«L’immagine di Capitol Hill questa sera è probabilmente la più fantastica che la nostra generazione potrà ricordare». Sul gruppo Proud Boys Uncensored di telegram sono queste le parole che accompagnano la foto scattata poco prima che la Guardia nazionale renda operativo il coprifuoco deciso per la notte di Washington, facendo sloggiare anche gli ultimi recalcitranti manifestanti dall’edificio del Congresso statunitense: la cupola bianca e il colonnato d’ingresso illuminati dalle torce, avvolte dai fumogeni mentre sventolano le bandiere del popolo di Trump e i partecipanti all’assalto alzano le braccia per inneggiare a quella che considerano una giornata storica.

All’indomani di un evento destinato a segnare la storia della democrazia americana, ci si torna ad interrogare su quale fetta del Paese sia rappresentata dalle migliaia di persone che hanno risposto all’appello di Trump per una «marcia su Washington» per contestare l’esito delle presidenziali di novembre che si è conclusa con l’irruzione violenta nell’edificio dove si stava per celebrare il rito di passaggio alla nuova amministrazione. Rispondere a questo interrogativo significa analizzare almeno la parte visibile di ciò che «il trumpismo» rappresenta nel corpo vivo dell’America.

INSIEME a tanti «americani medi» – «Appartengo ai Bikers for Trump del South Carolina», urlava nel microfono dell’inviato di Fox News un barbuto bianco di mezza età poco prima che i manifestanti facessero irruzione nel Campidoglio, «la Costituzione dice “We the people” e noi siamo venuti a riprenderci ciò che ci appartiene» -, l’immagine della folla di Washington restituisce la geografia di gruppi e movimenti radicali che continuano ad accompagnare la declinante stagione di Trump. Ci sono i Proud Boys, «estremisti dei valori occidentali» come si autodefiniscono, un circuito che guarda all’estrema destra britannica delle ultime stagioni, come l’English Defence League, più che al suprematismo bianco tradizionale, ma che da tempo contende con violenza le strade del Paese ai militanti di Black Lives Matters.

NEL DRAMMATICO show allestito intorno alla sede di una delle massime istituzioni americane, l’altra è la Casa Bianca che da qui dista meno di due chilometri lungo la Pennsylvania Avenue, tra costumi da Batman o da Berserker, i guerrieri-orso della mitologia scandinava, le armi non sono visibili anche se i gruppi che fanno della difesa del Secondo emendamento, quello che sancisce il diritto a portarle liberamente, sono ampiamente rappresentati. Dai Three Percenters ai rappresentanti di diverse «milizie» paramilitari che negli scorsi mesi, dall’Oregon al Kentucky passando per il Michigan – dove l’Fbi ha recentemente sventato un piano per rapire la governatrice democratica Whitmer – si sono fatti notare per aver sostenuto, fucili d’assalto in pugno, i comizi di Trump, fino alla galassia dei cosiddetti Boogaloo Boys, anch’essi d’abitudine armati, presenti in tutte le più recenti manifestazioni anti-lockdown.

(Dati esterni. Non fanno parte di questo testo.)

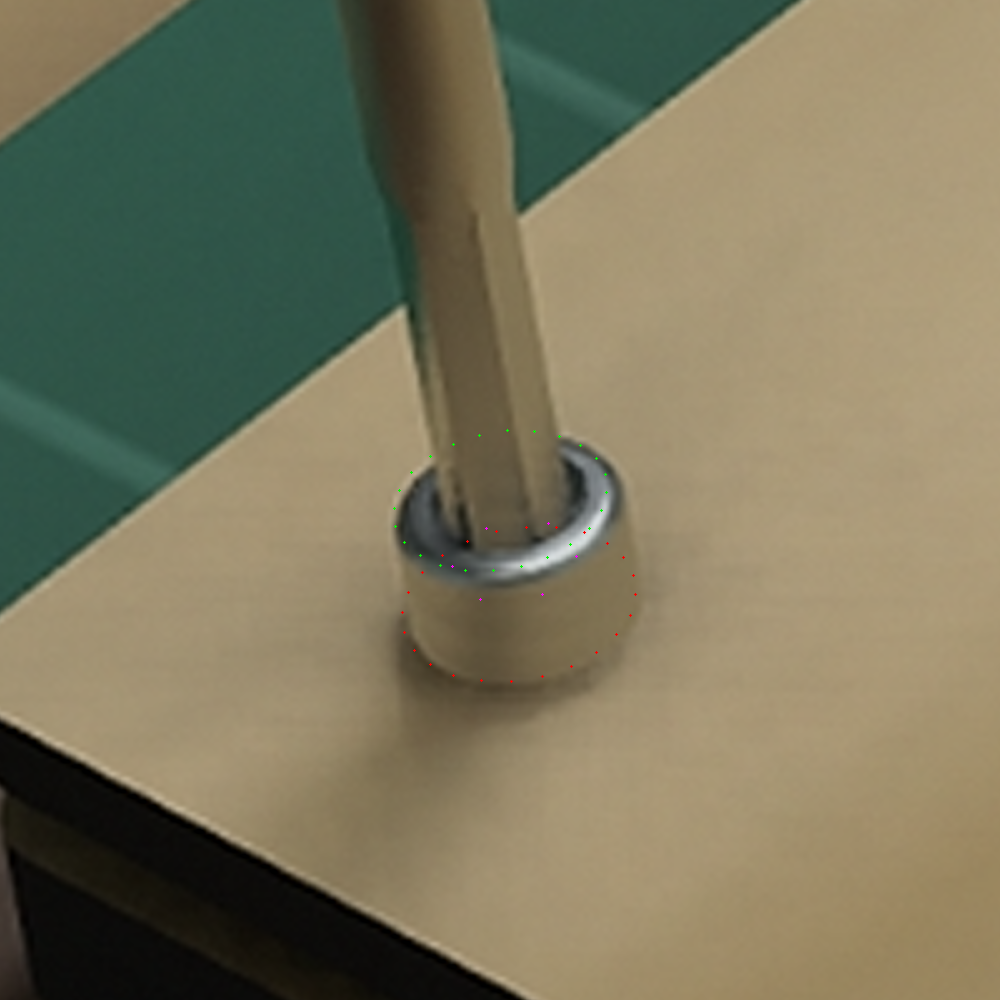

Con loro i seguaci delle teorie complottiste di QAnon, ultimi ma potenti arrivati nella famiglia dell’avanguardia del trumpismo. A questo circuito apparteneva anche Ashli Babbit, una veterana dell’aeronautica militare titolare di un’attività commerciale a San Diego che partecipava al corteo delle Women For America First, tra i molti a raggiungere Capitol Hill, uccisa dai colpi esplosi da un agente durante l’assalto.

NON UNA REPLICA della marcia che il Ku Klux Klan svolse il 9 agosto del 1925 portando migliaia di incappucciati per le strade della capitale federale, ma la rappresentazione di come una parte del mondo della destra, e probabilmente del ceto medio americano, sia scivolato negli ultimi anni verso posizioni sempre più radicali. Del resto, come scriveva ieri sempre su telegram James Woods, una delle rare star di Hollywood di stretta osservanza trumpiana, «il partito democratico ha messo le mani sul Paese manipolando il voto, il partito repubblicano è morto e a noi non resta che ringraziare Dio che esista il Secondo emendamento».